The biggest fear in the Kremlin must be that they are facing total idiots in the West

This is the Guardian reporting on the summit between Putin and Biden [1]:

Putin unfairly equates his jailing of political opponents to charges filed against Capitol rioters

An American reporter, Rachel Scott of ABC News, asked Vladimir Putin about how he has responded to political opposition in Russia. Scott said to Putin, “The list of your political opponents who are dead, imprisoned or jailed is long. … My question is, Mr President, what are you so afraid of?”
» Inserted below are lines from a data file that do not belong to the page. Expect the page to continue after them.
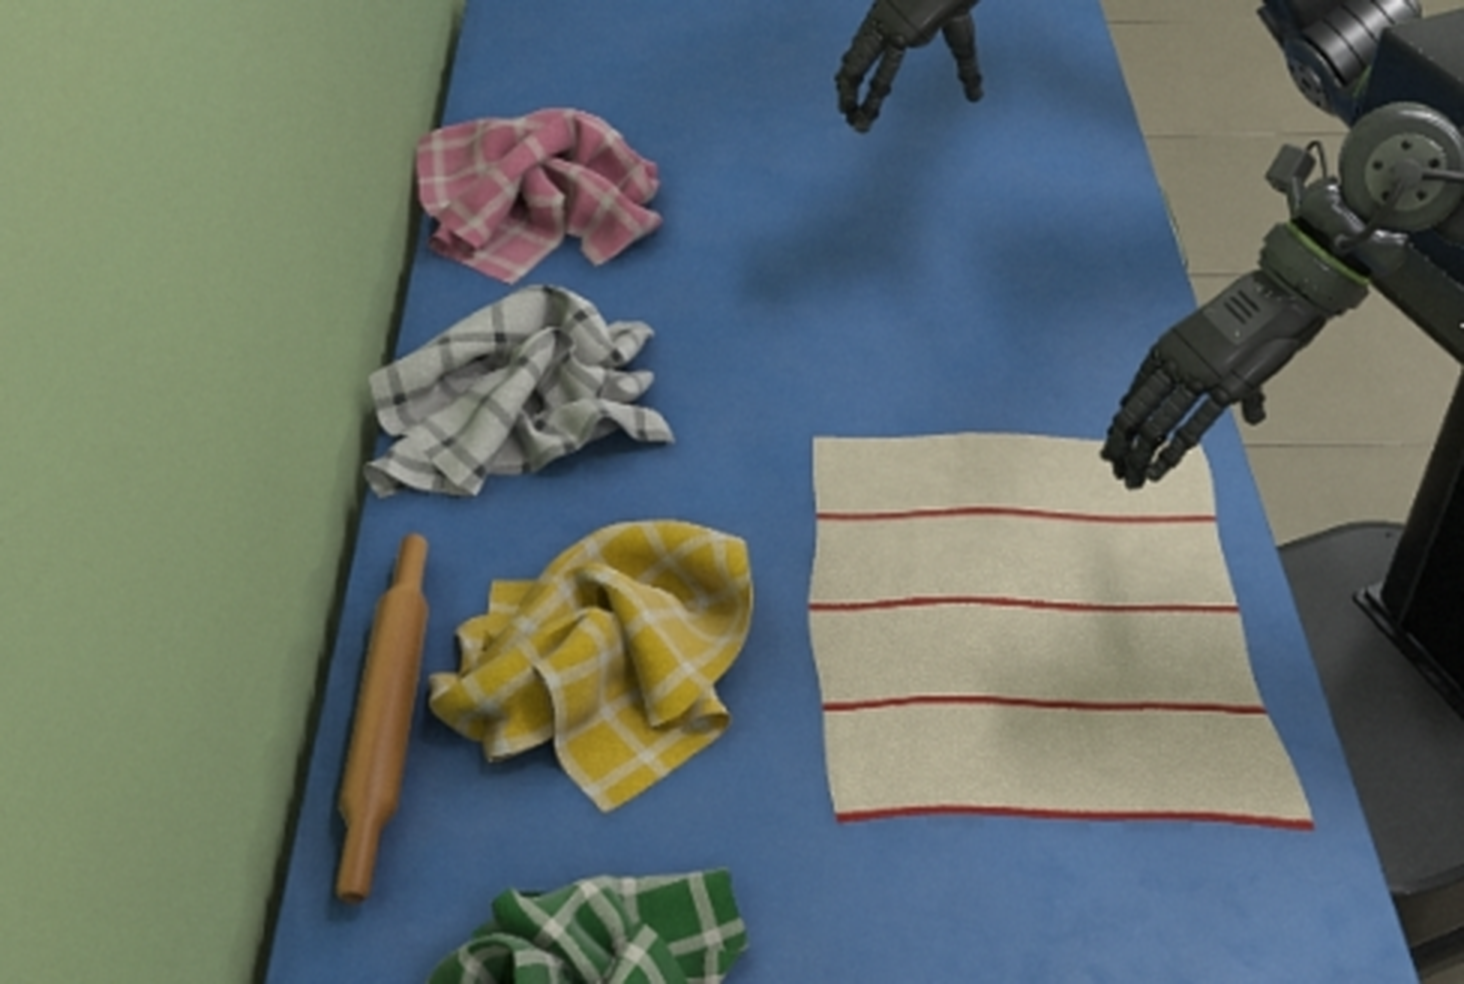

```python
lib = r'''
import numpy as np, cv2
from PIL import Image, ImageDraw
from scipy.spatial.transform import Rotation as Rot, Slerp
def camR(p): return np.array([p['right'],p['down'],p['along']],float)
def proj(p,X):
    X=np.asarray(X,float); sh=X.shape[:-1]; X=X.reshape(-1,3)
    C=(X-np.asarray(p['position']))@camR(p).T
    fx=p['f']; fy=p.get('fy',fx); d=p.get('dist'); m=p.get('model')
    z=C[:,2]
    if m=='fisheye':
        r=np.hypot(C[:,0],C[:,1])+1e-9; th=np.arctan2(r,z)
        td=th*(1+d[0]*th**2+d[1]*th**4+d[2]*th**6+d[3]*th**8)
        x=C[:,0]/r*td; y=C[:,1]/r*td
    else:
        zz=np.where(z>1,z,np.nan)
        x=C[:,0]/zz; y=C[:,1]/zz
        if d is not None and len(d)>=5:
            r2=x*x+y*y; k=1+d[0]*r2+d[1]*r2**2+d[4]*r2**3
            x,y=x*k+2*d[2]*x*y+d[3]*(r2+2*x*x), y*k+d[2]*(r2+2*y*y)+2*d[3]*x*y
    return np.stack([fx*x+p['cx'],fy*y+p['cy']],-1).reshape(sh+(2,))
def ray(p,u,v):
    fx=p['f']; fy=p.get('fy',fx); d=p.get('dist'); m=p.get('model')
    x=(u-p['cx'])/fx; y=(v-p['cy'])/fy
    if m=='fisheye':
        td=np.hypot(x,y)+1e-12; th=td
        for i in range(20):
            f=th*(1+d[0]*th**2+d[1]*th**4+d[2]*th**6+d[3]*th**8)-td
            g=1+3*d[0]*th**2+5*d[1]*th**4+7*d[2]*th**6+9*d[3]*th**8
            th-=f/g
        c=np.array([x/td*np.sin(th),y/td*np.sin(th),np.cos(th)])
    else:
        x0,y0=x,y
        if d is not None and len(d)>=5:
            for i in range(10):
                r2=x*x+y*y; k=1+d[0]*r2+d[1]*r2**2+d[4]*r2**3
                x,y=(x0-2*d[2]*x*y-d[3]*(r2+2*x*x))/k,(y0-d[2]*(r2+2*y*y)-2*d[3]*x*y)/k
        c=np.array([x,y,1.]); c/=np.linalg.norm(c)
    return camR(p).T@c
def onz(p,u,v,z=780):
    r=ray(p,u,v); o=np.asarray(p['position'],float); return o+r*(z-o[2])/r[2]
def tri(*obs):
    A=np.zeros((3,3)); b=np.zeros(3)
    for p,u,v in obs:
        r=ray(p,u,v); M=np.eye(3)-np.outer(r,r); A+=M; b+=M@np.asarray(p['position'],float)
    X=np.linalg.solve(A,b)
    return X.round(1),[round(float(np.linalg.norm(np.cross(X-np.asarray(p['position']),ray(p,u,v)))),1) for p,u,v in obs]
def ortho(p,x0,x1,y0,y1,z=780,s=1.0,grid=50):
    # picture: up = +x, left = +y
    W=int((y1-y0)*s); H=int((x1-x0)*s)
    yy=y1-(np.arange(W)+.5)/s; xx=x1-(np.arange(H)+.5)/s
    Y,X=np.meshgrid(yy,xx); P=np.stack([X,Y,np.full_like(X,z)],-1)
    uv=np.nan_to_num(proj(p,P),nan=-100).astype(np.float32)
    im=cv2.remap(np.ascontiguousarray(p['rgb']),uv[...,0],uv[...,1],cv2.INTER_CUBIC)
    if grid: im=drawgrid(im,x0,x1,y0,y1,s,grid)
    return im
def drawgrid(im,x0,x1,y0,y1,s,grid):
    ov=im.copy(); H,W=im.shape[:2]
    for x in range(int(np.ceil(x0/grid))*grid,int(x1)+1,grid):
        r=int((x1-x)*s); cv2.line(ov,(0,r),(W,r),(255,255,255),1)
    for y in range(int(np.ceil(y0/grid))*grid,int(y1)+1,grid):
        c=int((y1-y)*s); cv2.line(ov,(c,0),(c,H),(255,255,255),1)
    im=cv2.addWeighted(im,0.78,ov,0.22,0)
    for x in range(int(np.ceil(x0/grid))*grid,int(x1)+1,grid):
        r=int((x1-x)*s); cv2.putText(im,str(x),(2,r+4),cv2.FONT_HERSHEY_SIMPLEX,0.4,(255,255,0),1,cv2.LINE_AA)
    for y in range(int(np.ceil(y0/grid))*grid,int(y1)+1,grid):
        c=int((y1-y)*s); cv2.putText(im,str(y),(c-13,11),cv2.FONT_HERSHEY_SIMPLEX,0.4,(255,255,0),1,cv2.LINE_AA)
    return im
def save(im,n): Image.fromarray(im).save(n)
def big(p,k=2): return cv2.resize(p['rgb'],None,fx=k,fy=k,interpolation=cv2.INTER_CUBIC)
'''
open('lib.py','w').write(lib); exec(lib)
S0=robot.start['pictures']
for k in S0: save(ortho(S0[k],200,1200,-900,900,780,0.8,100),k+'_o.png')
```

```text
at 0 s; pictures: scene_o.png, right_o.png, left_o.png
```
Putin responded by equating his jailing of critics like Alexei Navalny to the charges filed against the rioters who participated in the Capitol insurrection, which resulted in five deaths. The Russian president claimed the insurrectionists had gone to the Capitol with “political demands” and were subsequently jailed for being so. That is, of course, a gross mischaracterization. Navalny and his supporters are fighting for free and fair elections in Russia, while the Capitol insurrectionists were attempting to overturn the results of a free and fair election in the US.

The Guardian quotes this horror in full and without embarrassment and gives it the headline “Putin unfairly equates his jailing of political opponents to charges filed against Capitol rioters

One assumes this vulgar US journalist thinks that this is a brave question. In fact it just shows their own ghastly vulgarity. (For a start you don’t ask the leader of a great nation if he is a killer. It is just in bad taste. Despite the far worse and much more evidentially supported charges Russian journalists don’t, as far as I know, start every question to a US President with “how does it feel to have killed tens of thousands of children in an illegal war in Iraq?”). This supposed “long list” of “dead opponents” is a trope of anti-Russia haters. When you get into it the list is quite short. In some cases people are now doing jailtime for the killings. In the case of Anna Politkovskaya and Boris Nemtsov people have been arrested and sent to jail – though it is true not the instigators. In the case of Nemtsov one person remains on the run. Russia is a very large state. It is not as homogenous as the US. And – yes “corruption” is more widespread. But evidence that links these murders to Putin has yet to be produced. Litvinenko was quite probably assassinated, but then he was a traitor and a spy working for British intelligence – not exactly a freedom fighter.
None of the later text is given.